Revista Farmacéuticos - Nº 134 - Julio/Agosto 2018 - page 37

S
S
e cuenta que un experto alfarero era capaz
de realizar piezas de una sutileza técnica tal
que sus obras competían con las mejores
porcelanas. En las mezclas usadas residía
gran parte de perfección de modo que no
era raro verle andando caminos en busca de
material.
Con los años encontró un lugar donde todas sus
necesidades podían ser cubiertas sin deber
desplazarse más que unas pocas leguas. Pese al
apego que sentía por las gentes y el lugar que tanto
tiempo le había cobijado, decidió mudarse, en parte
porque sus huesos ya no soportaban bien la
intemperie del camino. Sus allegados intentaron
disuadirle, uno incluso le advirtió de la escasa
inteligencia del gobernador del lugar al que
pretendía cambiarse, le comentó que su carácter
tirano se expresaba dentro de las limitaciones que la
ley le imponía a través de la burla y la injusticia
siempre que pudiera ser amparada por el legislador.

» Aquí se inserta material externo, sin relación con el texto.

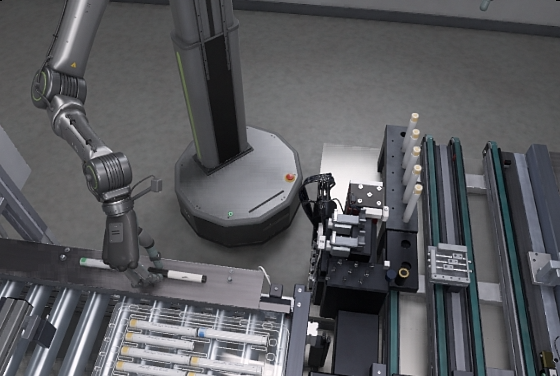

Le dijo que seguramente gravaría con impuestos su
excelencia en el arte de su oficio. Con todo, el
cansancio de tantos viajes pesaba más en su espíritu
que las dificultades que sus amigos le anticipaban.
Con dolor y cierto pesar decidió su marcha y esa
misma noche dejó cargado el carro con lo único que
no podía dejar de acompañarle, su instrumental y
poco más que algún enser personal para su propio
cuidado en los primeros días de su nueva vida.
A penas acomodado en su nuevo lugar, un sitio sin
ninguna ostentación, con un pozo de agua, un espacio
llano orientado al sur y un techado para poder
defenderse de la intemperie mientras trabajaba, recibió
la visita de dos mandatarios del gobernador, ambos
vestidos con caros ropajes, con altiva actitud, sonora
voz y gesto imperativo, le comunicaron que el
gobernador quería verle.Además, debía ser esa misma
noche. De nada sirvió que el artesano les expresara
con humildad su cansancio debido al largo viaje del que
aún no se había repuesto y de su súplica para aplazar el
encuentro al menos un día más. Los dignatarios
amenazaron al alfarero con una multa por
desobediencia a la autoridad si esa misma noche no se
presentaba ante el gobernador.
¿Quién podría rechazar una invitación en esos
términos?
Al caer la tarde allí estaba el alfarero, con gesto humilde
y cabizbajo, ante un hombre de unos cuarenta años,
elegantemente vestido y sentado en una regia silla que
pretendía aparentar ser un trono, pero evidenciaba el
miedo a ofender al rey en su ostentación.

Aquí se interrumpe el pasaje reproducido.